Gilmar se disse preocupado com a possibilidade de “sinais aparentemente contraditórios”, presentes na definição do Supremo e na lei do Congresso, possam gerar uma “situação de severa insegurança jurídica”.

O que vale diante dos posicionamentos divergentes?

De acordo com especialistas ouvidos pelo Estadão, se um processo de demarcação for iniciado hoje, diante de posicionamentos diferentes do Legislativo e do Judiciário, deve prevalecer a regra aprovada pelo Congresso Nacional.

Com o tema em análise de uma resposta do STF, os órgãos responsáveis pela delimitação de terras devem aguardar o desfecho jurídico. Um processo de demarcação pode levar anos. Por exemplo, o litígio do caso em Santa Catarina perdurou por uma década até a homologação.

Congresso pode aprovar PEC ou Supremo pode mudar o seu entendimento

Há também a possibilidade do Congresso aprovar uma proposta de emenda à Constituição (PEC), que alteraria o artigo da Carta Magna que foi levado em consideração na decisão do STF. Porém, especialistas avaliam que a medida não impediria uma futura judicialização do tema, já que a Corte decidiu que o direito dos indígenas é uma cláusula pétrea, ou seja, não pode ser alterada pelo Legislativo.

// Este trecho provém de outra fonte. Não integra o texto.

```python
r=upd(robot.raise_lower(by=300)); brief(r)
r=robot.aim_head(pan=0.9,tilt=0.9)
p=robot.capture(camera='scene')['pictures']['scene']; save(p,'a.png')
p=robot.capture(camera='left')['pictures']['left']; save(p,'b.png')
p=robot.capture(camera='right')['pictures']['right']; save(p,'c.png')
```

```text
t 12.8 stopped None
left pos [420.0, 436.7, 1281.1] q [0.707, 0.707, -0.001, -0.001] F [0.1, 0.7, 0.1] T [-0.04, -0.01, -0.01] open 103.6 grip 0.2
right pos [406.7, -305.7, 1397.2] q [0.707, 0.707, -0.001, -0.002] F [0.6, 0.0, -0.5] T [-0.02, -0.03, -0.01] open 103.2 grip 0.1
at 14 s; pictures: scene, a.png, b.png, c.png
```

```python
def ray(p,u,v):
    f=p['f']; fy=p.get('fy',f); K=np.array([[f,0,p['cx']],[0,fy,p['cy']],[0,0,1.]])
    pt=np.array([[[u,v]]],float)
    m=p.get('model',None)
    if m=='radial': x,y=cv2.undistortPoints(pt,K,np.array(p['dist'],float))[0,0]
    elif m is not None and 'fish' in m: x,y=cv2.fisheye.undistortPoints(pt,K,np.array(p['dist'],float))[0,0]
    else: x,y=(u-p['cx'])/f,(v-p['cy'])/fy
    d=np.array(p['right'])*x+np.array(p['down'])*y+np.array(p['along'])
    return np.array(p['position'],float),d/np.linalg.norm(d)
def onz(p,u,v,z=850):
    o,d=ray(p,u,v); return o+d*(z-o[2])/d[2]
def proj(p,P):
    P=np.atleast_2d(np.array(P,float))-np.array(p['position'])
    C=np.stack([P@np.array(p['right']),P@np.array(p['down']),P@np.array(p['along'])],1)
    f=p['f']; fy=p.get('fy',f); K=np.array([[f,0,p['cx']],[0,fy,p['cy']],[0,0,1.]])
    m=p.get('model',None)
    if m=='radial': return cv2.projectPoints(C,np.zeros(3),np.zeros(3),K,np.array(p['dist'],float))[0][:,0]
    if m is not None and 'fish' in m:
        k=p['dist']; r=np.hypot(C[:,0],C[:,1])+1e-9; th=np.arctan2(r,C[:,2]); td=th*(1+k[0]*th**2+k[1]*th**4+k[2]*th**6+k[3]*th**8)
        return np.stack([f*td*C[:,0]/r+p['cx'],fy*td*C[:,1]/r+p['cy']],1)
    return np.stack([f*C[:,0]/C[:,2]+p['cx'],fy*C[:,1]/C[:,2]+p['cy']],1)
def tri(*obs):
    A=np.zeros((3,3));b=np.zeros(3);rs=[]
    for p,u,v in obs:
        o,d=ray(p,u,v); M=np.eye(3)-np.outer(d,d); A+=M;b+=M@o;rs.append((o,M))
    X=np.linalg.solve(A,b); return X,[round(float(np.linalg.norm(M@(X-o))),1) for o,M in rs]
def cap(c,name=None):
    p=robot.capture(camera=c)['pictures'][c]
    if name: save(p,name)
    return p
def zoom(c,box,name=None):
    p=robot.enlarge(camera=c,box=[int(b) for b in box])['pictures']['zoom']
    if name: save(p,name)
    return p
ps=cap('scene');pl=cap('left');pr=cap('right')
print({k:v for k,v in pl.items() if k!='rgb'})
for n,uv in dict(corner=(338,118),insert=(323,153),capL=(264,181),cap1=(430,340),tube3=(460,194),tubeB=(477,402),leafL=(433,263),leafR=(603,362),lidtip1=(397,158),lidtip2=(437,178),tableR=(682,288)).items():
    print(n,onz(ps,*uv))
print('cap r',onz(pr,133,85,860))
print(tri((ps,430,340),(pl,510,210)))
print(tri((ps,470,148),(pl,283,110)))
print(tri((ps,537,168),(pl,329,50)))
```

Um cenário mais distante, mas que pode ocorrer, também está no horizonte. Se novamente provocado, o STF pode realizar um novo julgamento e decidir mudar o seu entendimento sobre a inconstitucionalidade do marco temporal. Essa possibilidade apenas se tornaria viável em uma nova composição da Corte, e é uma das expectativas dos apoiadores da lei aprovada pelo Congresso.